Specifically, the overall market capitalization, which opened for trading at N56.929 trillion, dropped by N1.3 trillion or 2.33 per cent to close last week at N55.605 trillion.
Also, the NGX All-Share Index (NGX) depreciated by 2,337.91basis points or 2.33 per cent WoW to 100,539.40basis points from 98,201.49 basis points last week.
All market indices, NGX Banking, Oil & Gas and Industrial Goods were negative last week.
But experts said the hike in MPR to 26.75 per cent is targeted at further reducing liquidity from the banking system and jerk up cost of credit with adverse consequences on output.
“Having done 750 basis points between February and May this year, I had predicted they would do a minimum of 50basis points or a max of 100basis points in July. I am glad to note that they chose the floor, which is a sign that a complete halt is most likely in their next scheduled meeting in September.
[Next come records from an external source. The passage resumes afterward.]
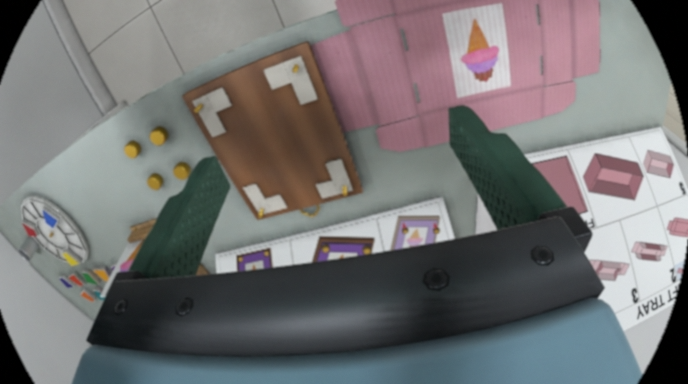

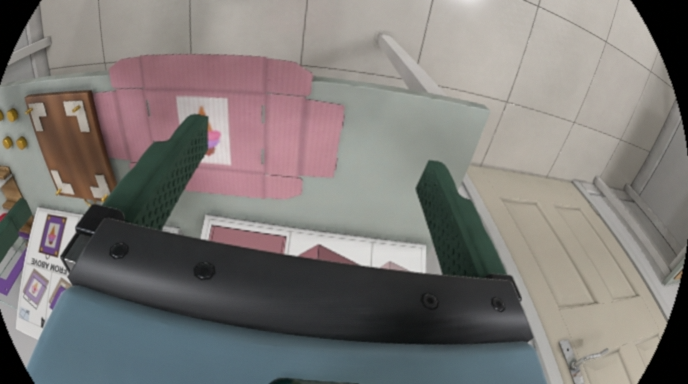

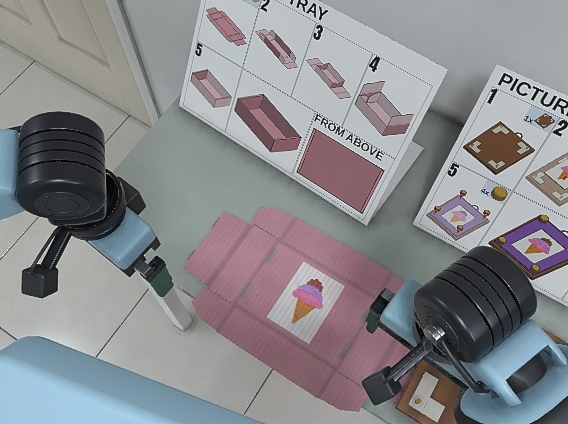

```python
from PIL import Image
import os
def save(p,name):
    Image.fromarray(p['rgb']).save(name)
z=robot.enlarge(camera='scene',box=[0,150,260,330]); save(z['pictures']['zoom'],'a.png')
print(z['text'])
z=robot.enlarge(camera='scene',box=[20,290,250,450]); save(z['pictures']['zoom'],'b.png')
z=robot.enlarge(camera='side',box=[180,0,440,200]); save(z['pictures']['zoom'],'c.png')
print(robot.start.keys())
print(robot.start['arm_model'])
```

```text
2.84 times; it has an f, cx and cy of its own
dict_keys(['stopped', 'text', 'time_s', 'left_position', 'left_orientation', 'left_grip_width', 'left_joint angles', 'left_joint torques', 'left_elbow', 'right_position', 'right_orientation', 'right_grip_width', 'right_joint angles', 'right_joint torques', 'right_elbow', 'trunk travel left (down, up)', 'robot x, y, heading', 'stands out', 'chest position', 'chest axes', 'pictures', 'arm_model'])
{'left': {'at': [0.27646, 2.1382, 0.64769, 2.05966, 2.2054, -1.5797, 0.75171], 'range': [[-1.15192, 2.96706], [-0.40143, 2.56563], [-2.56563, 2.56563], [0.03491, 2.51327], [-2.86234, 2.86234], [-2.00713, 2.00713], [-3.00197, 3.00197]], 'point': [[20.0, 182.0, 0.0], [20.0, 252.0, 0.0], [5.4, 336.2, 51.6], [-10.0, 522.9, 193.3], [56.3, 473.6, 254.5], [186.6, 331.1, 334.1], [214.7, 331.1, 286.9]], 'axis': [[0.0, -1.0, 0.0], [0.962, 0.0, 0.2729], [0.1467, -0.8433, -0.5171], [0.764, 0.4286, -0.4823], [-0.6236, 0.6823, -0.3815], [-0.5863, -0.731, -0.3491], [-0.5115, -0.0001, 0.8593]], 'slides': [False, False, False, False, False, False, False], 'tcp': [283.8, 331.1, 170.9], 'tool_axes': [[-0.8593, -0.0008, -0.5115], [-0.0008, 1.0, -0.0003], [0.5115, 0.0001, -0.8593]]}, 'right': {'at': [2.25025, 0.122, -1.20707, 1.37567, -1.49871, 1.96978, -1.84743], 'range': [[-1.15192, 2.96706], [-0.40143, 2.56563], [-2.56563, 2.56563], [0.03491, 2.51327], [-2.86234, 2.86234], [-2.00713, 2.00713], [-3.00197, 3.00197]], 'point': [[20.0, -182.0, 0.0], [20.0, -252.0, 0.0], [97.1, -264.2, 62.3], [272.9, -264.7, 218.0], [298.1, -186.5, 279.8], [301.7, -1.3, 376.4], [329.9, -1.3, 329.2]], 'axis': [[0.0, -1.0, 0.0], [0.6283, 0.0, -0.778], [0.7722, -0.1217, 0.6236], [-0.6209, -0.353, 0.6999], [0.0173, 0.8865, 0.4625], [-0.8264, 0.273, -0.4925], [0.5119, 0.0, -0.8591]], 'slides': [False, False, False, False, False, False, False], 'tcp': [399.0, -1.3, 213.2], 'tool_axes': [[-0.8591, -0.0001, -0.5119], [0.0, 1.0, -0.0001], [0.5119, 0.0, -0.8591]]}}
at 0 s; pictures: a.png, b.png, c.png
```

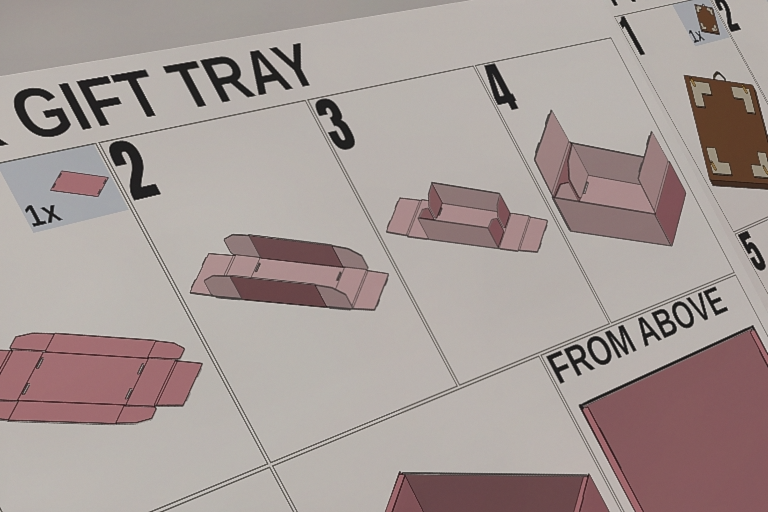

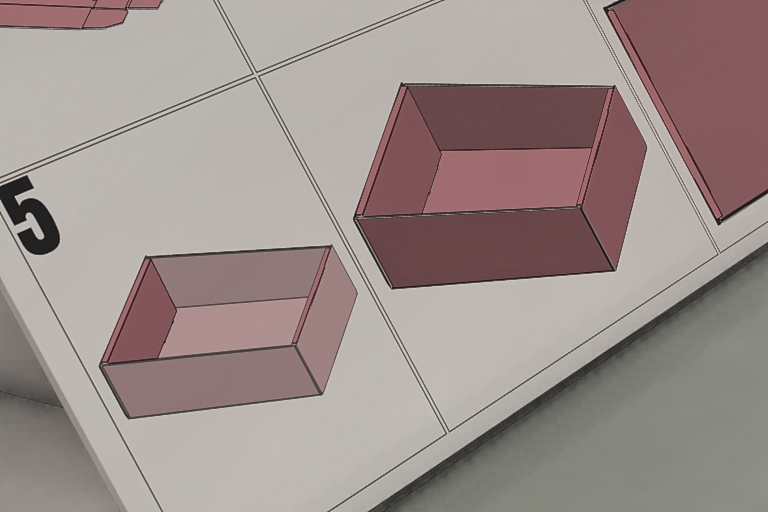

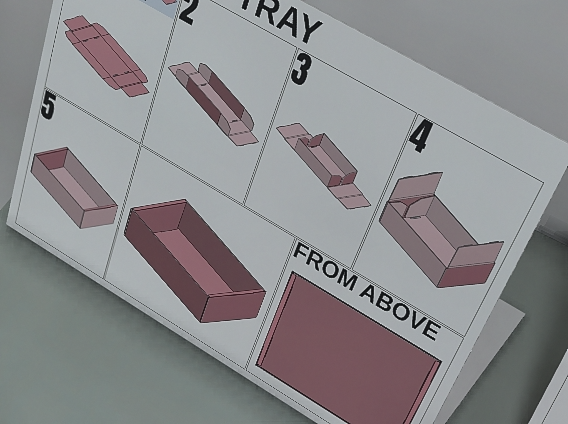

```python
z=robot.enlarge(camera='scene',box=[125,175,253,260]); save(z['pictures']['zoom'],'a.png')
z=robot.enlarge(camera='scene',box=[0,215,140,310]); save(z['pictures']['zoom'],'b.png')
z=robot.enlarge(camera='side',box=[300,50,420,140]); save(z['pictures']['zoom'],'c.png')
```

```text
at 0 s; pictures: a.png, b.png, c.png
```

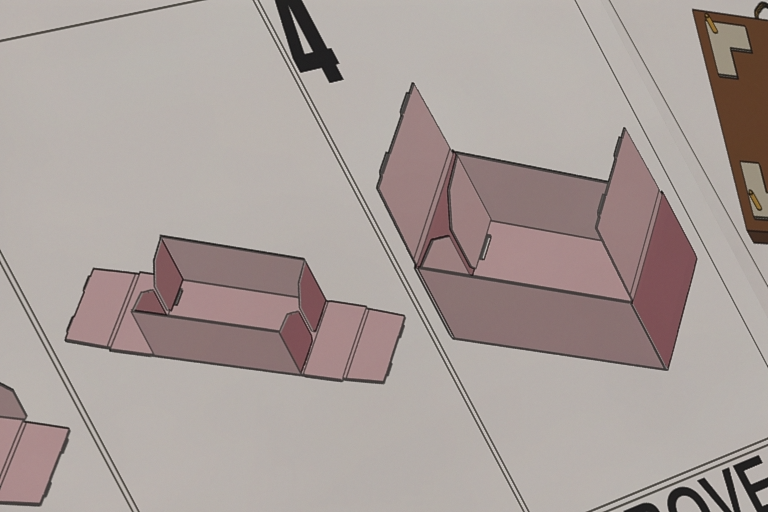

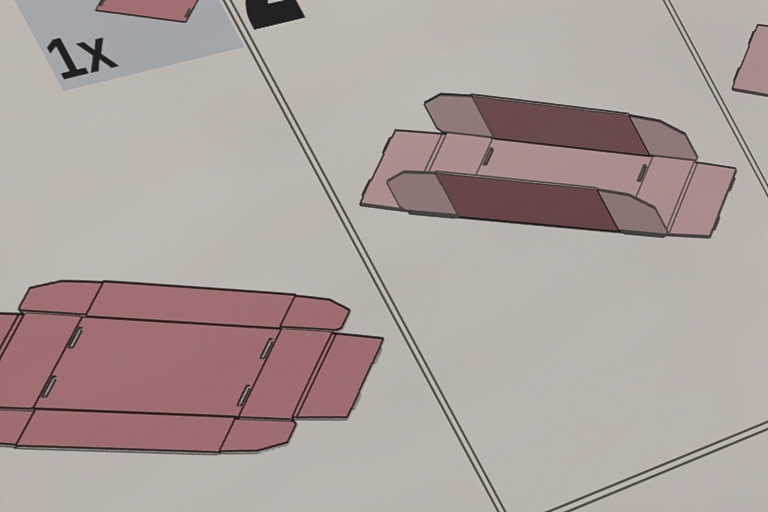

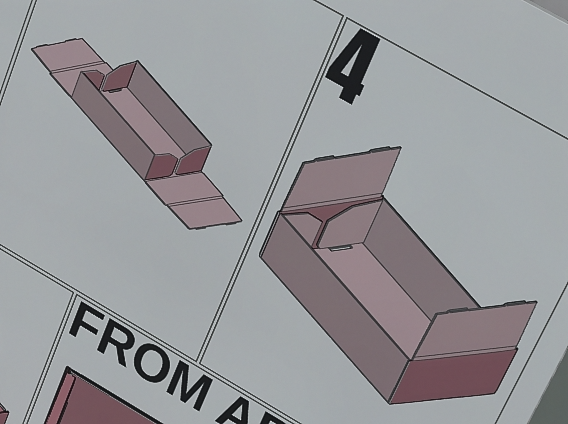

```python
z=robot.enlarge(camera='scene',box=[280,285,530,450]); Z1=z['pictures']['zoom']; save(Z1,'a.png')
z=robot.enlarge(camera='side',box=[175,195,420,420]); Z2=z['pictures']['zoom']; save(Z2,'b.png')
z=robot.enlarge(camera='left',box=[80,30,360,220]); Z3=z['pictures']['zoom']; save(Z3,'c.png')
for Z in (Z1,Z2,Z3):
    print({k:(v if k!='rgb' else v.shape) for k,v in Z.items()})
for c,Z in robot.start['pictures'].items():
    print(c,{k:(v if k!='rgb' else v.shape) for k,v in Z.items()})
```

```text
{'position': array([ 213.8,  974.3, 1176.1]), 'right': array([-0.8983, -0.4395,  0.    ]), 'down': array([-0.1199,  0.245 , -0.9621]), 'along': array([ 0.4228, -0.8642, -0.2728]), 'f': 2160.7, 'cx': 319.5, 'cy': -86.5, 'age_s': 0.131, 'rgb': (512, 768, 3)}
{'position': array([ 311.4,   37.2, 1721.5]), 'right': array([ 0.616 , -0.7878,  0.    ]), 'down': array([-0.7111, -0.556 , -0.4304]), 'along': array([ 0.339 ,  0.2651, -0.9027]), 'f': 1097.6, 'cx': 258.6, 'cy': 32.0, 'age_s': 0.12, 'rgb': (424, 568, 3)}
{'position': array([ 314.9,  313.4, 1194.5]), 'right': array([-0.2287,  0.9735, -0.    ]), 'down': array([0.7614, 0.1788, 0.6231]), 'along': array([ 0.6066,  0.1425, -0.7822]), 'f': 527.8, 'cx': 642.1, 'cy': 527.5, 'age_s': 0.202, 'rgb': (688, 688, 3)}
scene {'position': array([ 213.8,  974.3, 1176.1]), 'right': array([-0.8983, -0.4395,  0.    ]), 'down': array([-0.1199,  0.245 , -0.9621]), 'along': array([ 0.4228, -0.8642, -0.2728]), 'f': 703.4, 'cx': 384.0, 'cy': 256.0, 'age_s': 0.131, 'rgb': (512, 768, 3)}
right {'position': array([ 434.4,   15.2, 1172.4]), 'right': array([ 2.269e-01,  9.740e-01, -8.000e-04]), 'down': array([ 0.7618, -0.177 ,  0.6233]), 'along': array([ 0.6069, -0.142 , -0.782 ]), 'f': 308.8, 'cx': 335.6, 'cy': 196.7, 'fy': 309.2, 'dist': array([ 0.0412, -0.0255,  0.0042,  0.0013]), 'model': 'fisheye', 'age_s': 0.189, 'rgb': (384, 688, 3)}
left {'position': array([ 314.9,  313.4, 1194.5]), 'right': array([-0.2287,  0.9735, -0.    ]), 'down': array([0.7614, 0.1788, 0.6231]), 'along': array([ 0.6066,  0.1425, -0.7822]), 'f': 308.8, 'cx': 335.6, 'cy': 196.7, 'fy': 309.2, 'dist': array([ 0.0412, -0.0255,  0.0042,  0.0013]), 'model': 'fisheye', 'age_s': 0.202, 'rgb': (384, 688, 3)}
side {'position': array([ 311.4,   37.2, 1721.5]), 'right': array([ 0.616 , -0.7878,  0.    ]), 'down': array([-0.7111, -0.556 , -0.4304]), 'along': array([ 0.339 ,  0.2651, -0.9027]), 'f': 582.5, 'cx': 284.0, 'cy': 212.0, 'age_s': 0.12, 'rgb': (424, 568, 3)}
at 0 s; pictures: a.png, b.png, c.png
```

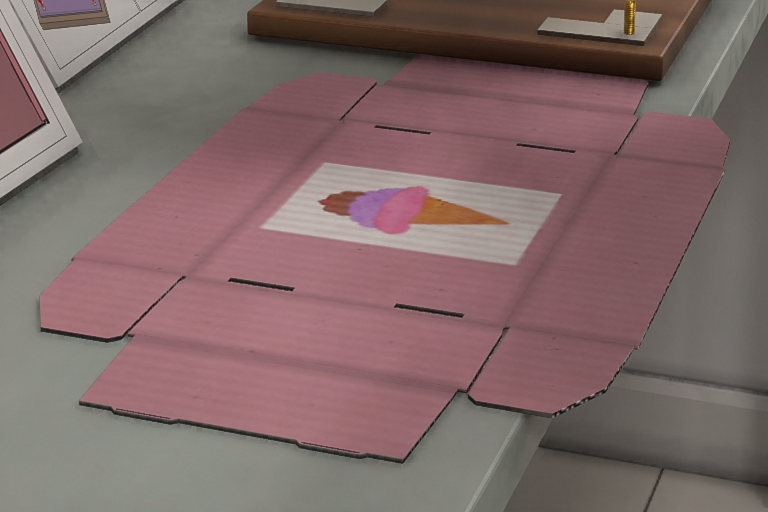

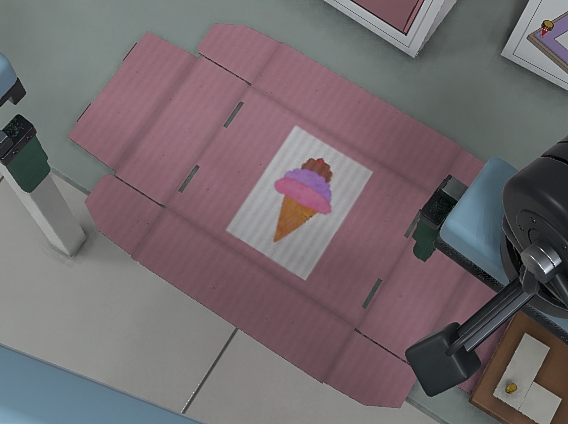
But the adjustment to the asymmetric corridor around the MPR is a major source of concern for me.
“The MPC communique did not provide any explanation for increasing the SLR from +100 to +500 and the SDR from -300 to -100. By implication, with an MPR of 26.75per cent, banks will now get loans from the CBN at 31.75per cent while they will be remunerated for their excess deposits at 25.75 per cent. This will further squeeze liquidity from the banking system and jerk up cost of credit with adverse consequences on output and the equities market.
“The MPC communique should have made it clear why it was better to mask the tightening in the asymmetric corridor than reveal it in the MPR. May I observe that unlike previous MPC communiques, recent ones are silent regarding how the members voted. This information is useful at this stage even before their personal statements are published. I submit that as far as taming the current elevated inflation in Nigeria is concerned in view of its major non-monetary drivers, the fiscal side holds the ace,” financial expert and Director of the Institute of Capital Market Studies (ICMS), Nasarawa State University, Prof. Uche Uwaleke said.
Speaking, analysts at Cordros Research stated that, “In recent weeks, yields in the fixed income market have maintained an upward trend. Specifically, the average yield for longer-term securities has risen to 19.20per cent as of 23 July (June: 18.75 per cent).
“Concurrently, the average stop rate at the bond auction yesterday (22 July) increased by 52basis points to 20.96 per cent (June: 20.44 per cent).”
Analysts at Afrinvest research stated that the decision to hike in MPR contrasted its African peers, “for example, Kenya’s MPC held rate constant at 13 per cent in June while South Africa (8.25 per cent) and Egypt (27.75per cent) maintain status quo in their July meeting.”
They stated that for Nigeria, the decision to hike rate followed an uptrend in Headline inflation, for the 18th consecutive month, to 34.2 per cent
The analysts added that businesses may continue to strain under the weight of elevated borrowing costs — a necessary evil to starve decades-high inflation.